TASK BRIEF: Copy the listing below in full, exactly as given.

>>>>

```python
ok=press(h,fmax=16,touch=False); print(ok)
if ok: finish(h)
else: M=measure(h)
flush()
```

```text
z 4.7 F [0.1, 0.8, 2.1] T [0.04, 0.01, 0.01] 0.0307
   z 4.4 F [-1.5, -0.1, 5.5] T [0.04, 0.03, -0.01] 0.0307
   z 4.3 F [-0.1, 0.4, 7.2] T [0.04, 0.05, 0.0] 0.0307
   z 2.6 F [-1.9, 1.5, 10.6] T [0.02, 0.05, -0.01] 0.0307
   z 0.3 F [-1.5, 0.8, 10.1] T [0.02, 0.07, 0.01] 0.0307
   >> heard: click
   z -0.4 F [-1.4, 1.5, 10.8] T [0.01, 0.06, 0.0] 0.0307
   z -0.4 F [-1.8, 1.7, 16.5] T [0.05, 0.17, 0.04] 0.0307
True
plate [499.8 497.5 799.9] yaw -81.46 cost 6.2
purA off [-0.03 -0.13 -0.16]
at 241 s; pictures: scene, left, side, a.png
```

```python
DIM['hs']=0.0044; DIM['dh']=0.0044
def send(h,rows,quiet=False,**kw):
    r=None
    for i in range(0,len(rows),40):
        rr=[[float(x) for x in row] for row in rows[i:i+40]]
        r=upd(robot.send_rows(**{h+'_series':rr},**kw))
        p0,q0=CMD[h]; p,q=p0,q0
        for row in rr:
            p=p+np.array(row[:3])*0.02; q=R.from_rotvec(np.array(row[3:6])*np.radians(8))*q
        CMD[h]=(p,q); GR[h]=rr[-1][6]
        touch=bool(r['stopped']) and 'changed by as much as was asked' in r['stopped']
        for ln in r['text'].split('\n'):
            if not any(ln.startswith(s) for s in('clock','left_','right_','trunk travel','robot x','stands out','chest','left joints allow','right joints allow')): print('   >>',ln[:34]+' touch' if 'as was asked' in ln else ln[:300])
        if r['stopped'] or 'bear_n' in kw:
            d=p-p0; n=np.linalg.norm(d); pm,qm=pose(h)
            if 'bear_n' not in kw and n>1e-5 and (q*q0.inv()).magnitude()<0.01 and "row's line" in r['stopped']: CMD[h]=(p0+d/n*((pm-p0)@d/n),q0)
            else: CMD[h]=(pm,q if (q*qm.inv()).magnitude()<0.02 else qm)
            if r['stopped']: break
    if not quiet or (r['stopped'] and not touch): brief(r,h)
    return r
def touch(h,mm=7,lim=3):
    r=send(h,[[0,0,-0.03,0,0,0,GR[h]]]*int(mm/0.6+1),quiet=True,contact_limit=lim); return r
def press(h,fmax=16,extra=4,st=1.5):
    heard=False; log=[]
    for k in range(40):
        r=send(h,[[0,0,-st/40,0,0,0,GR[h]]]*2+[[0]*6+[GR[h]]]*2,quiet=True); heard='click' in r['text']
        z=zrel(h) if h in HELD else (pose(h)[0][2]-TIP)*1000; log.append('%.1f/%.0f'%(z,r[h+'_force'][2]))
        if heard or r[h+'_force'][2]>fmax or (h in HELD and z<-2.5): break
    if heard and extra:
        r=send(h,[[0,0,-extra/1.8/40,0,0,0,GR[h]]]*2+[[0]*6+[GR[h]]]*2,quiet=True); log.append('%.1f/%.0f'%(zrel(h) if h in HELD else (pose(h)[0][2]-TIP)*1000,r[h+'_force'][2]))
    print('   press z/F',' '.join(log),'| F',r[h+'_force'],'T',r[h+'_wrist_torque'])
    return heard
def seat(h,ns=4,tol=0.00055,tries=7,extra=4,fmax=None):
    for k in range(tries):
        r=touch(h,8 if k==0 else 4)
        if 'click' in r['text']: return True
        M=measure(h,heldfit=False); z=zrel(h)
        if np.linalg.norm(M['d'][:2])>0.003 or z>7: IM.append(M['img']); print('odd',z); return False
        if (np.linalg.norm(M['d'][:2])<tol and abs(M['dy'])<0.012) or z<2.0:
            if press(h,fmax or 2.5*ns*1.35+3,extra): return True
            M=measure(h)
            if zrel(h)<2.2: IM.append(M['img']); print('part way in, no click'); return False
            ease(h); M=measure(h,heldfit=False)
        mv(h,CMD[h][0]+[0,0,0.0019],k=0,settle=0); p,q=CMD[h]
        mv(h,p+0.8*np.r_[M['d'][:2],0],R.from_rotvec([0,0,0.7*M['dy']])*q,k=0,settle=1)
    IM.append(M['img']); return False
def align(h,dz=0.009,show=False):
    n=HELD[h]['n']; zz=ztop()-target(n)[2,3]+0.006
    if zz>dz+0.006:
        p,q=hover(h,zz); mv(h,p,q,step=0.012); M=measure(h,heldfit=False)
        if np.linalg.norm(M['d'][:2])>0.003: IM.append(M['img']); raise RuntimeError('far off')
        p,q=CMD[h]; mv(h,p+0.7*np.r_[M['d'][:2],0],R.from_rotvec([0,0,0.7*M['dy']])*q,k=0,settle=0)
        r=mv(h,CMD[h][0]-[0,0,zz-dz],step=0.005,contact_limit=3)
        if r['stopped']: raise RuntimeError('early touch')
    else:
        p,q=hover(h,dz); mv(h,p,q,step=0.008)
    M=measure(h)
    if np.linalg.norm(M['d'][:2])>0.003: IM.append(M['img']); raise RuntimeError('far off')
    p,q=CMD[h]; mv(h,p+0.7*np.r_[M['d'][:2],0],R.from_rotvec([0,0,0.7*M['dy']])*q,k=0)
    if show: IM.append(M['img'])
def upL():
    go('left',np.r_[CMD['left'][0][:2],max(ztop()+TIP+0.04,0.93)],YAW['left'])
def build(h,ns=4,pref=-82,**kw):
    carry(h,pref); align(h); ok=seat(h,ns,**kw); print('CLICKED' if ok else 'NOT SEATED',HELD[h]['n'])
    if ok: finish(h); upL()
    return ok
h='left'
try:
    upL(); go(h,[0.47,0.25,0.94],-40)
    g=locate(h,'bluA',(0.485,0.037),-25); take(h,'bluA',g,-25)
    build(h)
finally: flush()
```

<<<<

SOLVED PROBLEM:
```python
ok=press(h,fmax=16,touch=False); print(ok)
if ok: finish(h)
else: M=measure(h)
flush()
```

```text
z 4.7 F [0.1, 0.8, 2.1] T [0.04, 0.01, 0.01] 0.0307
   z 4.4 F [-1.5, -0.1, 5.5] T [0.04, 0.03, -0.01] 0.0307
   z 4.3 F [-0.1, 0.4, 7.2] T [0.04, 0.05, 0.0] 0.0307
   z 2.6 F [-1.9, 1.5, 10.6] T [0.02, 0.05, -0.01] 0.0307
   z 0.3 F [-1.5, 0.8, 10.1] T [0.02, 0.07, 0.01] 0.0307
   >> heard: click
   z -0.4 F [-1.4, 1.5, 10.8] T [0.01, 0.06, 0.0] 0.0307
   z -0.4 F [-1.8, 1.7, 16.5] T [0.05, 0.17, 0.04] 0.0307
True
plate [499.8 497.5 799.9] yaw -81.46 cost 6.2
purA off [-0.03 -0.13 -0.16]
at 241 s; pictures: scene, left, side, a.png
```

```python
DIM['hs']=0.0044; DIM['dh']=0.0044
def send(h,rows,quiet=False,**kw):
    r=None
    for i in range(0,len(rows),40):
        rr=[[float(x) for x in row] for row in rows[i:i+40]]
        r=upd(robot.send_rows(**{h+'_series':rr},**kw))
        p0,q0=CMD[h]; p,q=p0,q0
        for row in rr:
            p=p+np.array(row[:3])*0.02; q=R.from_rotvec(np.array(row[3:6])*np.radians(8))*q
        CMD[h]=(p,q); GR[h]=rr[-1][6]
        touch=bool(r['stopped']) and 'changed by as much as was asked' in r['stopped']
        for ln in r['text'].split('\n'):
            if not any(ln.startswith(s) for s in('clock','left_','right_','trunk travel','robot x','stands out','chest','left joints allow','right joints allow')): print('   >>',ln[:34]+' touch' if 'as was asked' in ln else ln[:300])
        if r['stopped'] or 'bear_n' in kw:
            d=p-p0; n=np.linalg.norm(d); pm,qm=pose(h)
            if 'bear_n' not in kw and n>1e-5 and (q*q0.inv()).magnitude()<0.01 and "row's line" in r['stopped']: CMD[h]=(p0+d/n*((pm-p0)@d/n),q0)
            else: CMD[h]=(pm,q if (q*qm.inv()).magnitude()<0.02 else qm)
            if r['stopped']: break
    if not quiet or (r['stopped'] and not touch): brief(r,h)
    return r
def touch(h,mm=7,lim=3):
    r=send(h,[[0,0,-0.03,0,0,0,GR[h]]]*int(mm/0.6+1),quiet=True,contact_limit=lim); return r
def press(h,fmax=16,extra=4,st=1.5):
    heard=False; log=[]
    for k in range(40):
        r=send(h,[[0,0,-st/40,0,0,0,GR[h]]]*2+[[0]*6+[GR[h]]]*2,quiet=True); heard='click' in r['text']
        z=zrel(h) if h in HELD else (pose(h)[0][2]-TIP)*1000; log.append('%.1f/%.0f'%(z,r[h+'_force'][2]))
        if heard or r[h+'_force'][2]>fmax or (h in HELD and z<-2.5): break
    if heard and extra:
        r=send(h,[[0,0,-extra/1.8/40,0,0,0,GR[h]]]*2+[[0]*6+[GR[h]]]*2,quiet=True); log.append('%.1f/%.0f'%(zrel(h) if h in HELD else (pose(h)[0][2]-TIP)*1000,r[h+'_force'][2]))
    print('   press z/F',' '.join(log),'| F',r[h+'_force'],'T',r[h+'_wrist_torque'])
    return heard
def seat(h,ns=4,tol=0.00055,tries=7,extra=4,fmax=None):
    for k in range(tries):
        r=touch(h,8 if k==0 else 4)
        if 'click' in r['text']: return True
        M=measure(h,heldfit=False); z=zrel(h)
        if np.linalg.norm(M['d'][:2])>0.003 or z>7: IM.append(M['img']); print('odd',z); return False
        if (np.linalg.norm(M['d'][:2])<tol and abs(M['dy'])<0.012) or z<2.0:
            if press(h,fmax or 2.5*ns*1.35+3,extra): return True
            M=measure(h)
            if zrel(h)<2.2: IM.append(M['img']); print('part way in, no click'); return False
            ease(h); M=measure(h,heldfit=False)
        mv(h,CMD[h][0]+[0,0,0.0019],k=0,settle=0); p,q=CMD[h]
        mv(h,p+0.8*np.r_[M['d'][:2],0],R.from_rotvec([0,0,0.7*M['dy']])*q,k=0,settle=1)
    IM.append(M['img']); return False
def align(h,dz=0.009,show=False):
    n=HELD[h]['n']; zz=ztop()-target(n)[2,3]+0.006
    if zz>dz+0.006:
        p,q=hover(h,zz); mv(h,p,q,step=0.012); M=measure(h,heldfit=False)
        if np.linalg.norm(M['d'][:2])>0.003: IM.append(M['img']); raise RuntimeError('far off')
        p,q=CMD[h]; mv(h,p+0.7*np.r_[M['d'][:2],0],R.from_rotvec([0,0,0.7*M['dy']])*q,k=0,settle=0)
        r=mv(h,CMD[h][0]-[0,0,zz-dz],step=0.005,contact_limit=3)
        if r['stopped']: raise RuntimeError('early touch')
    else:
        p,q=hover(h,dz); mv(h,p,q,step=0.008)
    M=measure(h)
    if np.linalg.norm(M['d'][:2])>0.003: IM.append(M['img']); raise RuntimeError('far off')
    p,q=CMD[h]; mv(h,p+0.7*np.r_[M['d'][:2],0],R.from_rotvec([0,0,0.7*M['dy']])*q,k=0)
    if show: IM.append(M['img'])
def upL():
    go('left',np.r_[CMD['left'][0][:2],max(ztop()+TIP+0.04,0.93)],YAW['left'])
def build(h,ns=4,pref=-82,**kw):
    carry(h,pref); align(h); ok=seat(h,ns,**kw); print('CLICKED' if ok else 'NOT SEATED',HELD[h]['n'])
    if ok: finish(h); upL()
    return ok
h='left'
try:
    upL(); go(h,[0.47,0.25,0.94],-40)
    g=locate(h,'bluA',(0.485,0.037),-25); take(h,'bluA',g,-25)
    build(h)
finally: flush()
```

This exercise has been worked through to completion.